On peut donc lire dans Sud-Ouest : «   MM. Malvy, Cohen et Izard proposent donc au gouvernement: soit que les collectivités de Midi-Pyrénées cessent de payer pour Tours-Bordeaux et qu'elles assument ensuite la totalité de la participation des collectivités à Bordeaux-Toulouse; soit que leur contribution à Tours-Bordeaux soit considérée comme une avance que les collectivités d'Aquitaine rembourseraient quand commenceraient les travaux de Bordeaux-Toulouse ».    

 

Les LGV n’ont plus la cote

Cette effervescence dans les rangs des pros LGV vient en écho avec les réticences de plus en plus grandes qui émanent de tous bords en provenance de décideurs politiques, d’économistes, de chercheurs, d’associatifs.

La LGV PACA prend la teinte d’un aménagement grande vitesse (250km/h) des voies existantes quand on lisait dans les pages de La Provence les nuances apportés par le maître d’ouvrage RFF. Cela ne fait pas baisser les bras des opposants qui parlent de « bluff » et sont attentifs quant au retour du projet LGV après les élections.

Toutefois l’élan « grande vitesse » semble cassé quand on lit dans La Provence du 15 février 2012 les propos du directeur régional de RFF : « Le virage s’amorce dans les mots. La LGV-Paca dont "le nom ne correspond plus au projet" ne roulera pas à 350 km/heure dans notre région, même sur les tronçons neufs. "En roulant à 250km/heure, on perdra 4 secondes au kilomètre" relativise Marc Svetkine, le directeur régional. "Nous avons surtout besoin d’un réseau performant."

Le Paris-Normandie n’est plus une LGV pour Philippe Duron, député-maire PS de Caen et co-président de l’association TDIE pourtant souvent défenseur des infrastructures à grande vitesse. C’est ce que l’on peut lire dans l’Usine Nouvelle du 15 mars où il reconnaît par ailleurs : « Il manque un chaînon entre le TER et le TGV. Un train qui roule à 250 km/h. Pour des distances inférieures à 300 ou 350  kilomètres, rouler à cette vitesse est suffisant"

Malgré une charge de dernier recours des CCI du Sud-Ouest au cours d’un synode de fondamentalistes de la grande vitesse, l’analyse raisonnée du dossier LGV ne tient plus devant le contexte socioéconomique et l’état des finances d’une France aux abois : un article du Journal du Pays Basque vient nous éclairer sur les réalités auxquelles nous sommes tous confrontés.
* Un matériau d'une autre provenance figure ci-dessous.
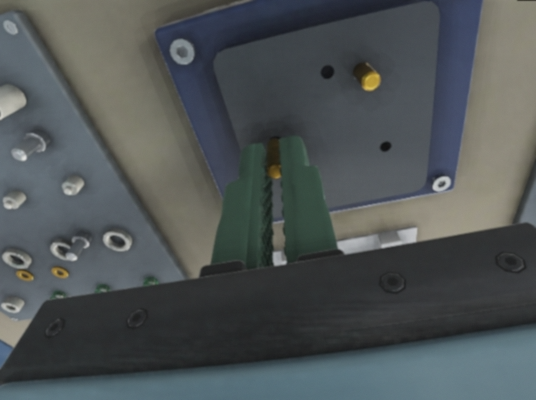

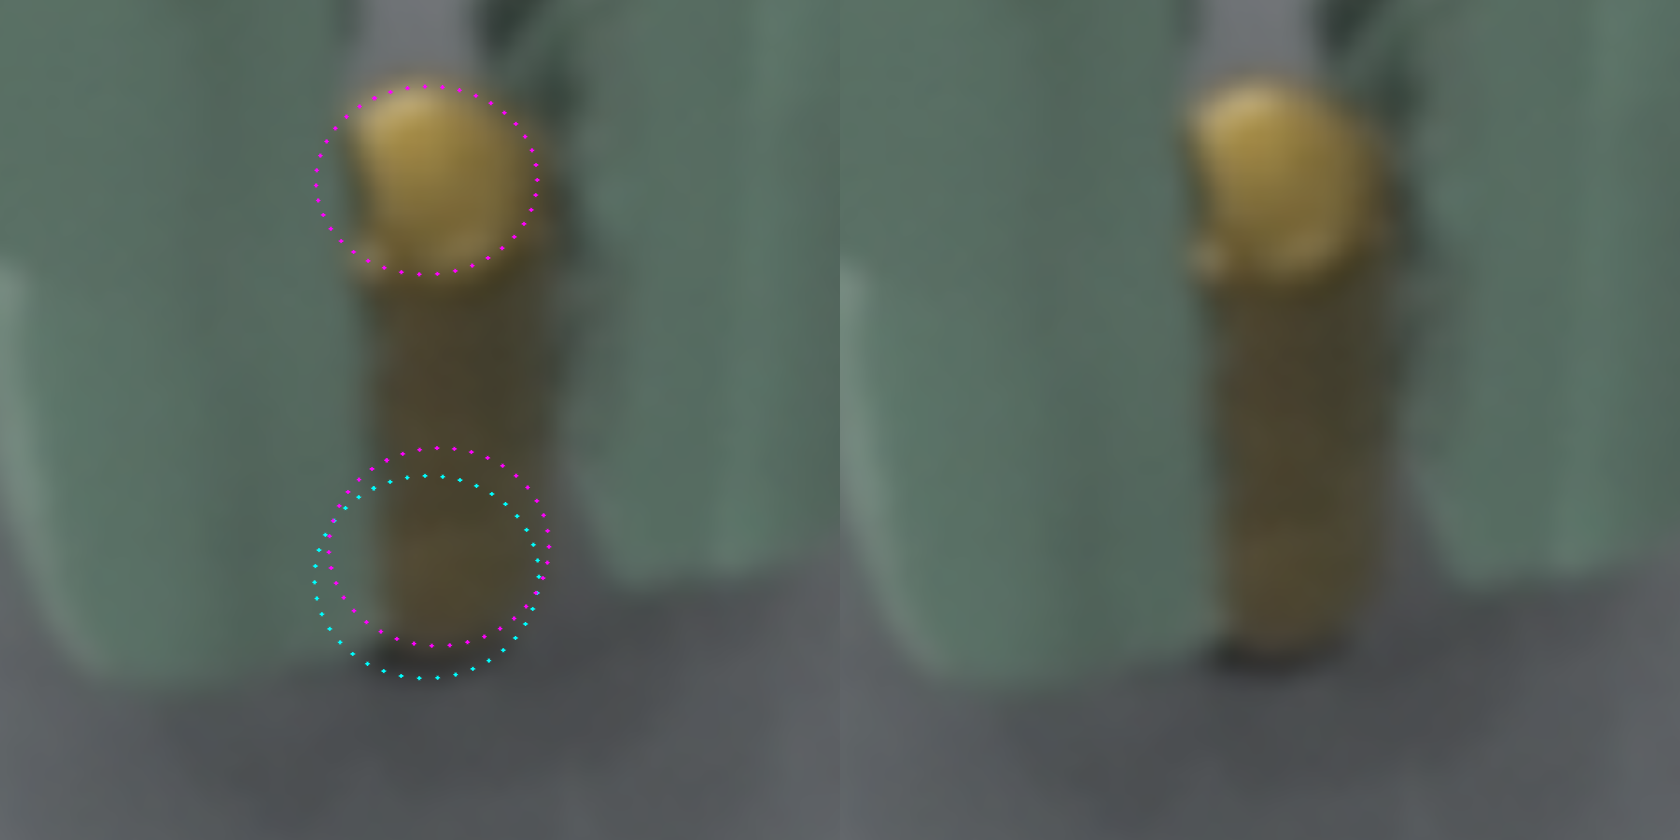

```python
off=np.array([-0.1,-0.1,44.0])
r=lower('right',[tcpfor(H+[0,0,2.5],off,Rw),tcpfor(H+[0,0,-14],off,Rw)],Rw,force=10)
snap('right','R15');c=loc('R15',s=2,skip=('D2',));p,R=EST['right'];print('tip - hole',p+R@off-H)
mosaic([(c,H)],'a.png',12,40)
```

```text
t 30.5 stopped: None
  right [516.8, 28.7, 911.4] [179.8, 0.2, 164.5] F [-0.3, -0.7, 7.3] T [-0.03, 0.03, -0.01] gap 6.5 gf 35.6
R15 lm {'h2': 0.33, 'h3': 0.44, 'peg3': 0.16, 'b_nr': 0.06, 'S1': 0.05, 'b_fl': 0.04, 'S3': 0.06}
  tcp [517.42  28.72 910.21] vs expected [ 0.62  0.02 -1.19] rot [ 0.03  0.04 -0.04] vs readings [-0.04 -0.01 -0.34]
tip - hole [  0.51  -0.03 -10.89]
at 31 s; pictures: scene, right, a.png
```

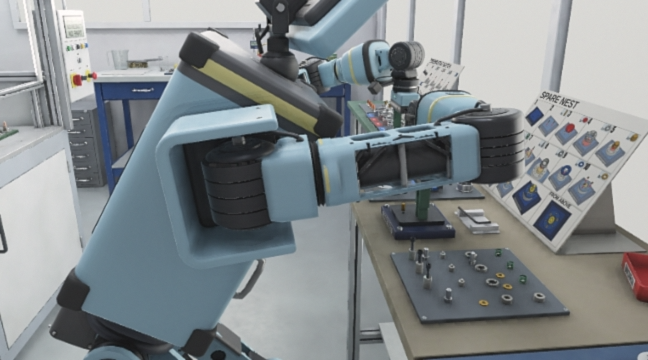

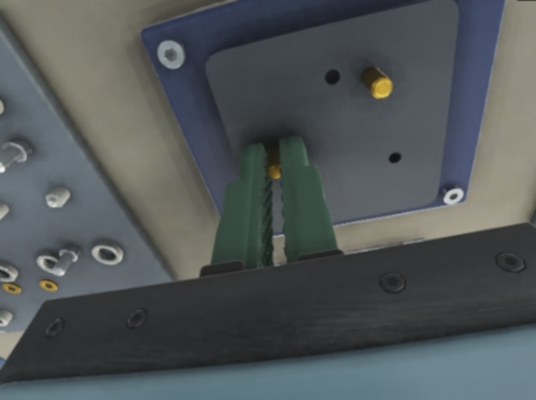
Enfin il est temps de reconnaître que le choix de la grande vitesse n’est plus aussi pertinent que dans les années 80 comme on peut le voir dans les décisions des gouvernements européens tels l’Espagne, le Portugal.

Pour ce dernier c’est Lisbonne-Madrid qui disparaît compte tenu des difficultés budgétaires, après les reports de Lisbonne-Porto et Porto-Vigo, comme nous l’apprend L’Expansion.com du 22 mars.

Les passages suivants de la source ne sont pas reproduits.